There is other good news this week: I got into the workshop at Famous Library. And I had an abstract accepted for a conference Abroad next spring. The conference paper is supposed to be a section of the New and Improved Book Project. Lots of writing to come . . . if I can just get outside of the grading.

29 September 2009

Another riddle

Why is learning to be a medievalist like going back to kindergarten?

Because you have to learn to read all over again. Letters are strange shapes, easily mistaken for one another; you struggle with the alphabet. And there's a lot of cutting and pasting as you make alphabets of scripts.

I started my graduate Chaucer course on this process yesterday, giving them a facsimile of the opening folios of the Chaucerian Text of the Week, along with an alphabet I made up for them (there went any chance of grading yesterday). "You were lucky," I said at the end of class; "when I was in graduate school, we had to get up at half-past two to make up our own alphabets, before cleaning the bottom of the lake with our tongues."

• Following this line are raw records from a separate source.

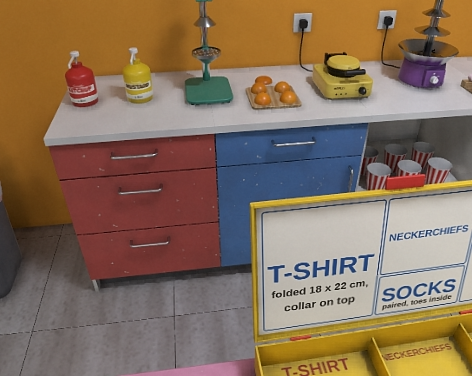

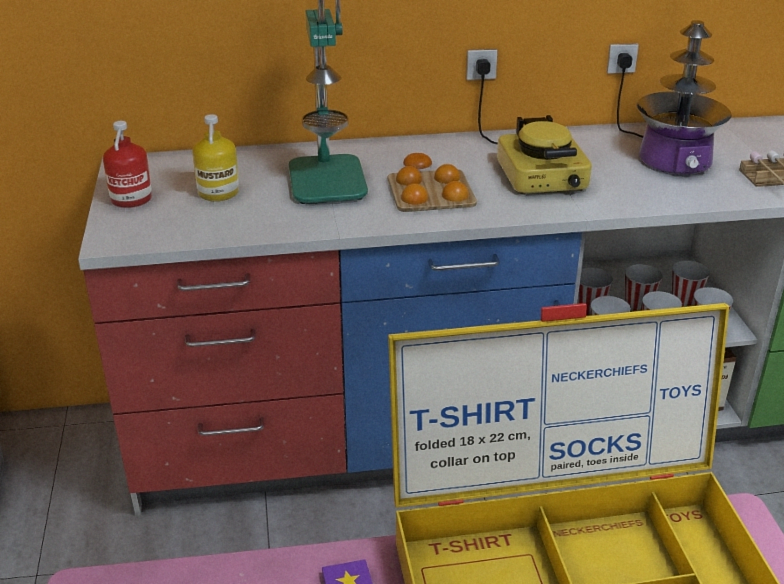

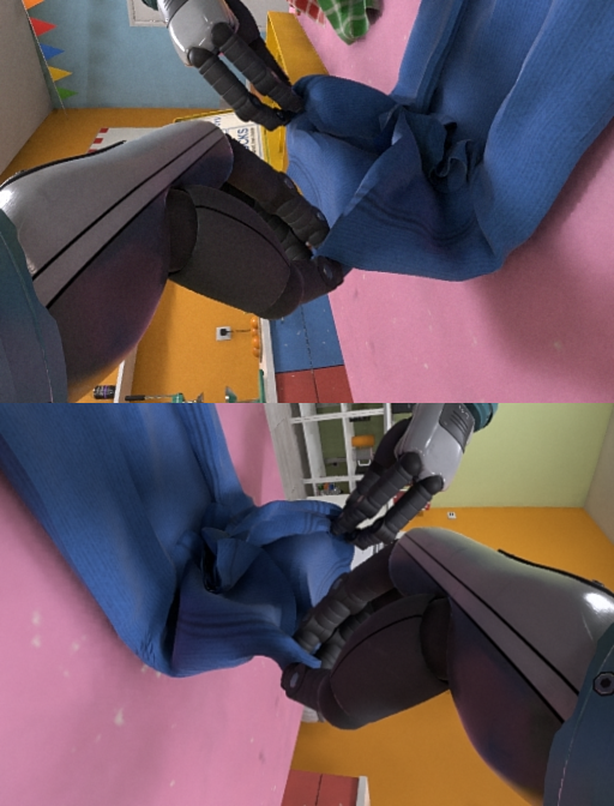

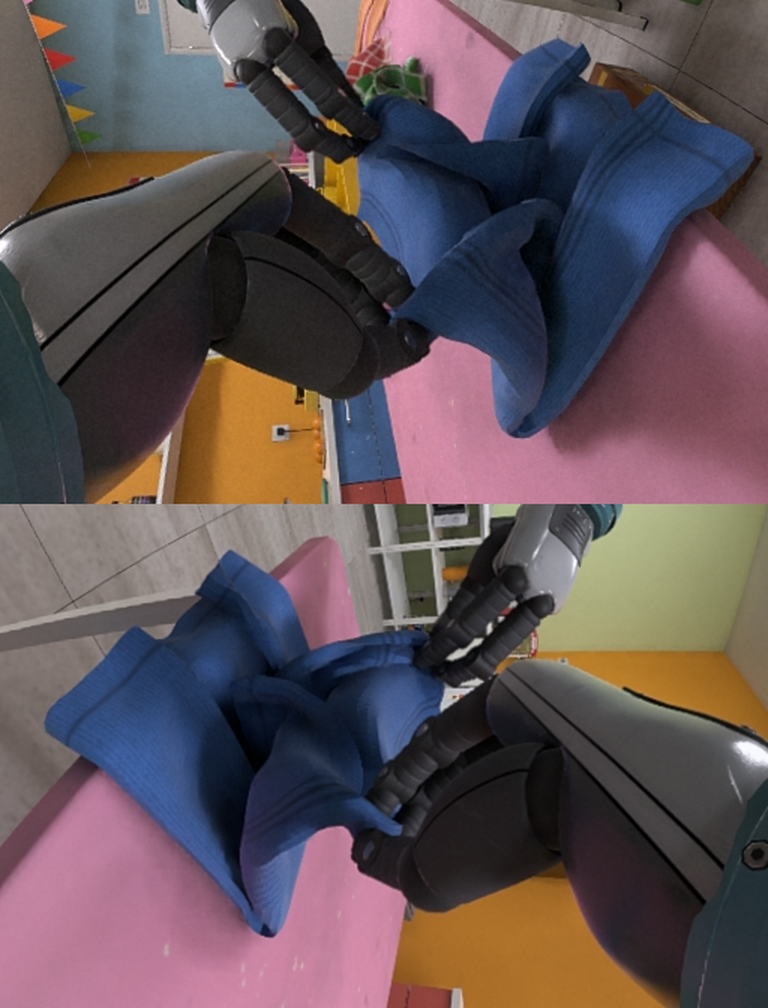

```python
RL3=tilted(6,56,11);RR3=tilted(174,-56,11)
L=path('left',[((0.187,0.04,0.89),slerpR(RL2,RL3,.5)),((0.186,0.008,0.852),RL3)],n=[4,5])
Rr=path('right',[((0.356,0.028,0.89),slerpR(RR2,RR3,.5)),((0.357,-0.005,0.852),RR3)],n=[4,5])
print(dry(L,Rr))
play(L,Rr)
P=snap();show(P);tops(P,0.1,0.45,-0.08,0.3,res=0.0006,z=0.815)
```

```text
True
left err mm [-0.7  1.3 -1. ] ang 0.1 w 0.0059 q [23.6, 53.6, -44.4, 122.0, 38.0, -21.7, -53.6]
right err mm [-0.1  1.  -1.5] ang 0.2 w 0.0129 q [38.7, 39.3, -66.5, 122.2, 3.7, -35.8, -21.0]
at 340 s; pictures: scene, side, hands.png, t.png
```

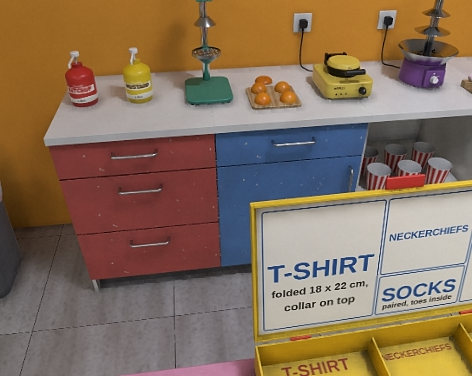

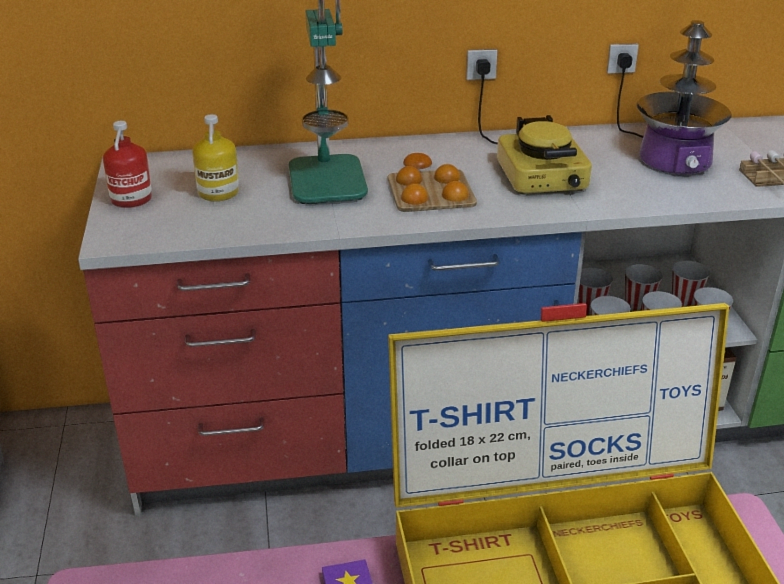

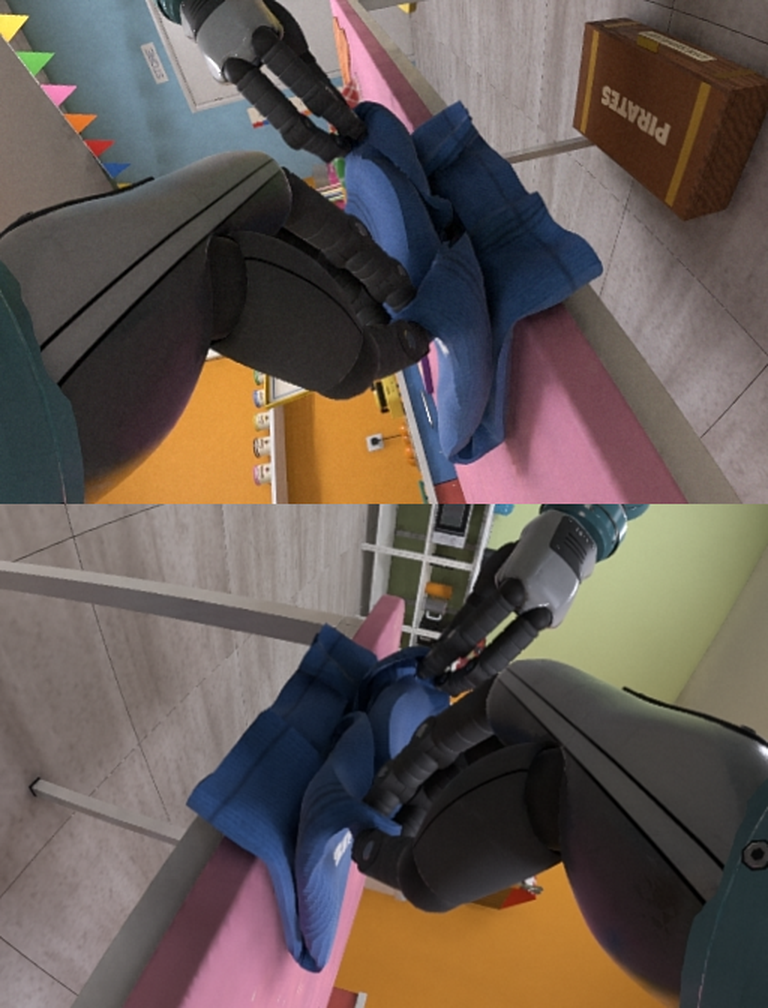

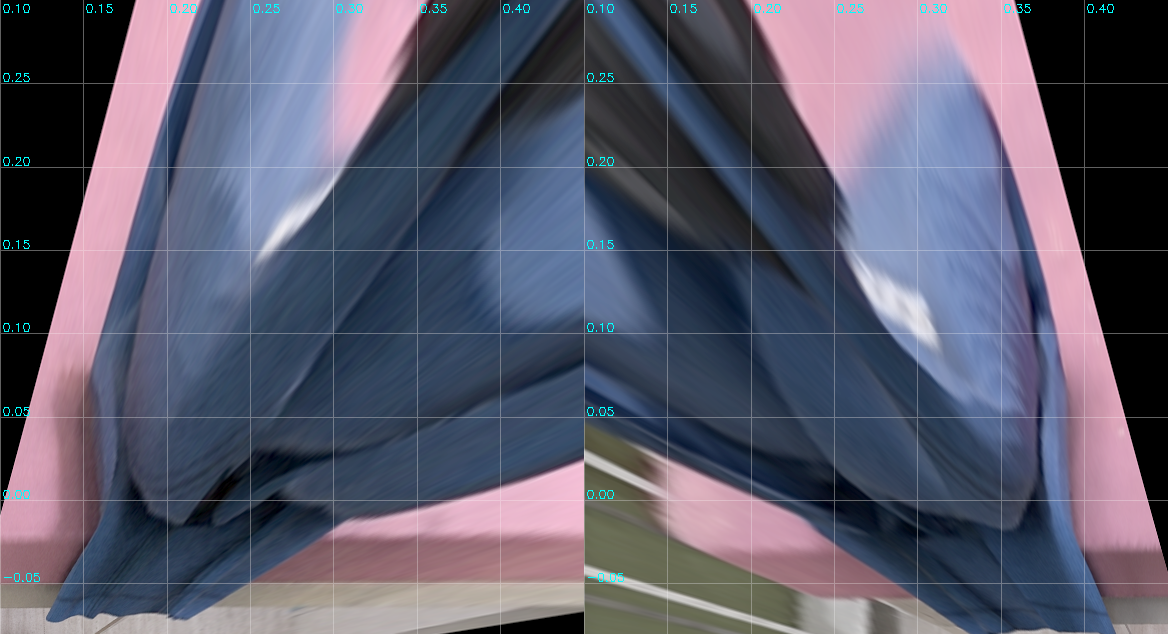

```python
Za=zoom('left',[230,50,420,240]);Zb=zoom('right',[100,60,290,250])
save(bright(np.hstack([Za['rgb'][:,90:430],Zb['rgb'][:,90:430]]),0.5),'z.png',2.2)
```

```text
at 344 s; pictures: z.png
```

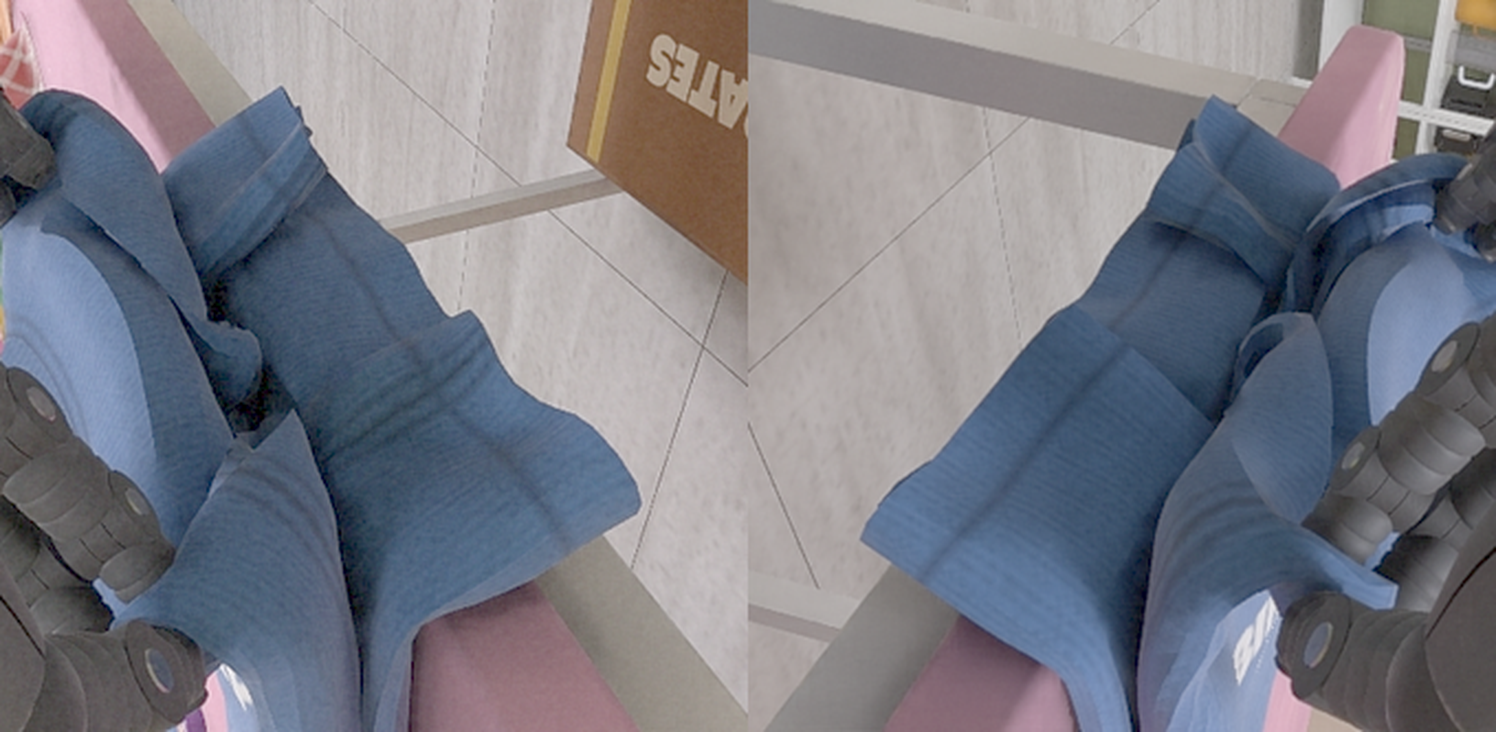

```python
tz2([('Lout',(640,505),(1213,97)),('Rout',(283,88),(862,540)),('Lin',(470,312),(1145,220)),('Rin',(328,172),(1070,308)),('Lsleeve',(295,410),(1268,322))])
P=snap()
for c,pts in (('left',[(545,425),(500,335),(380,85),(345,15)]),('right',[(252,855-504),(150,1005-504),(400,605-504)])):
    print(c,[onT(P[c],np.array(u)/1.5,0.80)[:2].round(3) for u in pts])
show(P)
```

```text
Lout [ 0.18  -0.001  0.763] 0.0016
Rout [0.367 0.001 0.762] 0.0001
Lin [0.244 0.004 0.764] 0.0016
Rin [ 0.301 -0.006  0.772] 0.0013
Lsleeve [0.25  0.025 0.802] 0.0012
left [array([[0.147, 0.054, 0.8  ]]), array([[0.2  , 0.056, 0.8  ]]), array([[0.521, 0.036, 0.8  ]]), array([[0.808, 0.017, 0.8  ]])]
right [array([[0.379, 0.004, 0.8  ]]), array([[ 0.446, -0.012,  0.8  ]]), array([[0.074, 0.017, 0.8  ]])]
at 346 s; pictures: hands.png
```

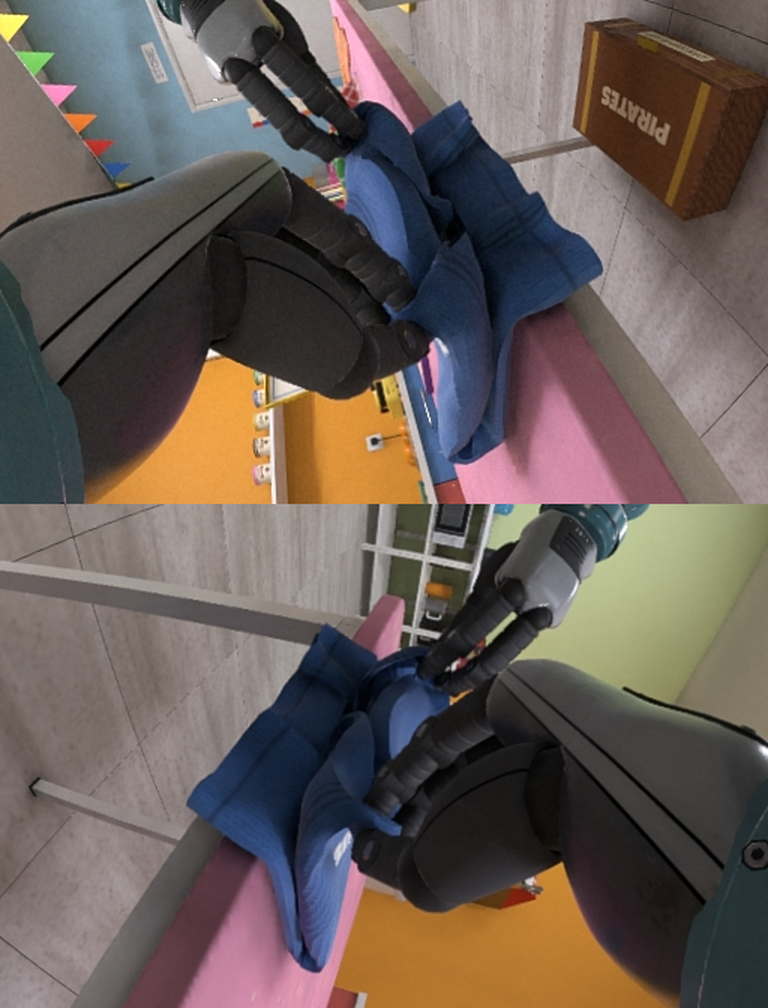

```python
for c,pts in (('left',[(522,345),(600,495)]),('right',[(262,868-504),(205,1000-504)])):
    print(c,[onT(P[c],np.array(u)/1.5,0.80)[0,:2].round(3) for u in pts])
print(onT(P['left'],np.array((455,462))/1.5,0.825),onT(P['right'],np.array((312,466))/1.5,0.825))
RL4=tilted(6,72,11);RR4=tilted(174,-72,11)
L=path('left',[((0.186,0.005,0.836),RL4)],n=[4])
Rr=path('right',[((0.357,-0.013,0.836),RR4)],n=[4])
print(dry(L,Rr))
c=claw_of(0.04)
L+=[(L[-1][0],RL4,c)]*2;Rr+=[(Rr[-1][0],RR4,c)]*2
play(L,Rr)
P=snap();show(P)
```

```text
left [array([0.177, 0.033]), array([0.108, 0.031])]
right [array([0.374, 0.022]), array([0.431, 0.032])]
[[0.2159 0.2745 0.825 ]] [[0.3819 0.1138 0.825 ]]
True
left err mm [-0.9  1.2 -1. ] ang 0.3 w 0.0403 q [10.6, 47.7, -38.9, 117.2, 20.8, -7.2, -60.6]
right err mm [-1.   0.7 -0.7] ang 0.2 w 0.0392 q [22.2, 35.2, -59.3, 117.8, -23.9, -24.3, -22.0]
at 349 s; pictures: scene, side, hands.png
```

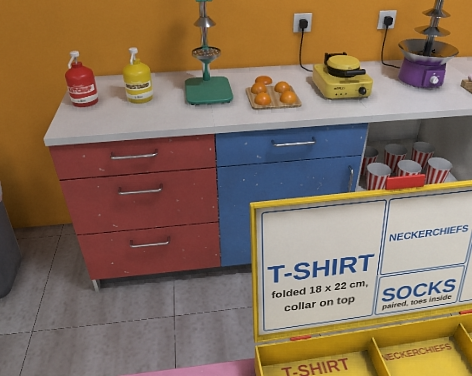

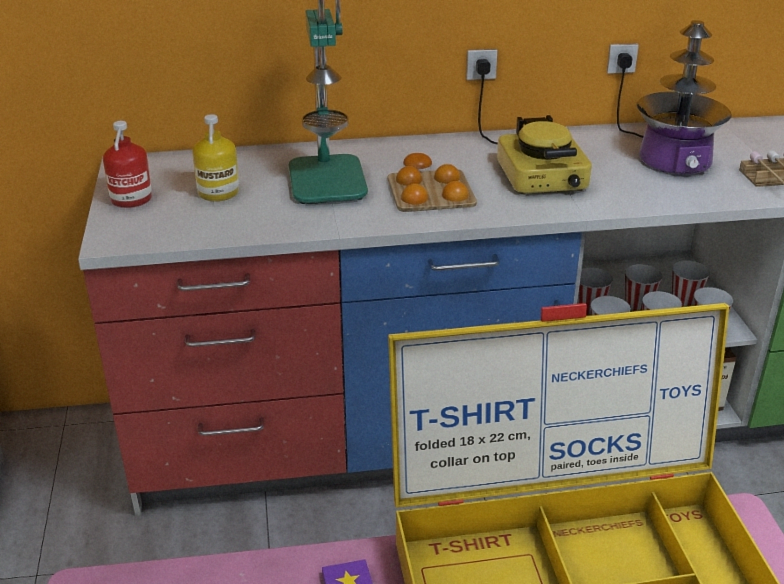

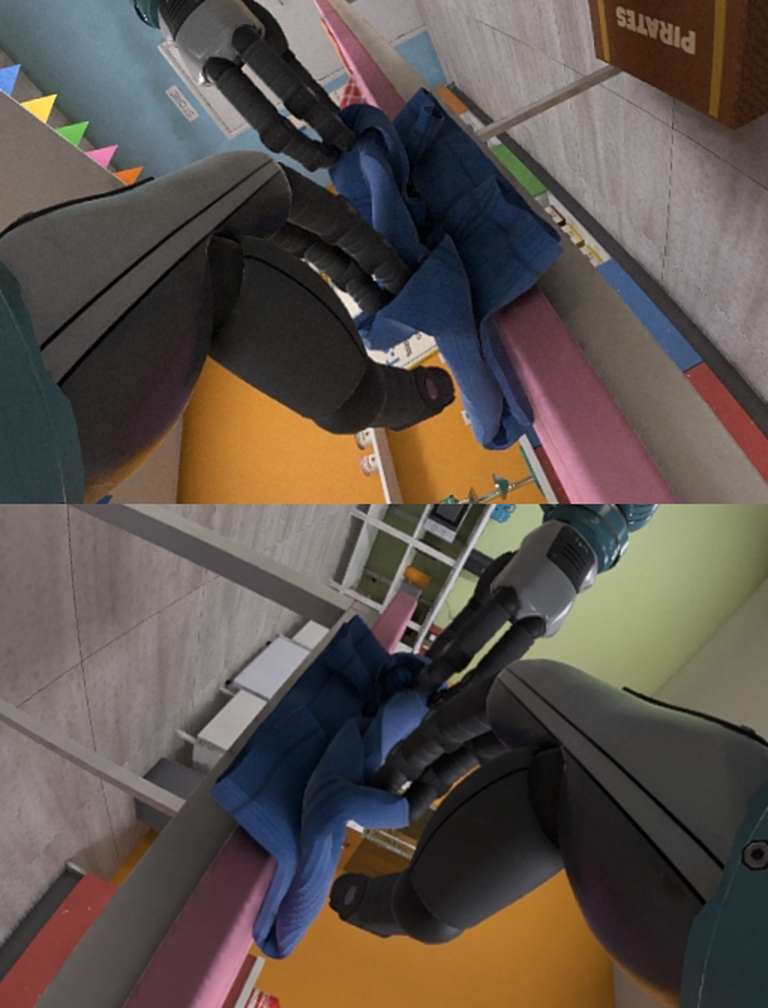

They did quite well, considering it was their first time looking at any medieval script. I made them work with books closed, though they had read the text in our edition. When they didn't know what to do with a word, they moved on, and came back when they recognized more letters. They learned to use rhyme to help recognize letters at the ends of words. They learned about the similarities of u/v/n. During their first attempts, I went around the room making suggestions to each pair ("That's two letters . . . What other letter looks like n? . . . You had this word in the first line . . . That's not e; what letter looks like e, in this script? . . . Look at the shape of the letter: does it extend above or below the line?"). At the end of an hour, each student was able to read out several lines, going around the room, one line at a time, even when they wound up reading at sight, not having got that far in their pairs.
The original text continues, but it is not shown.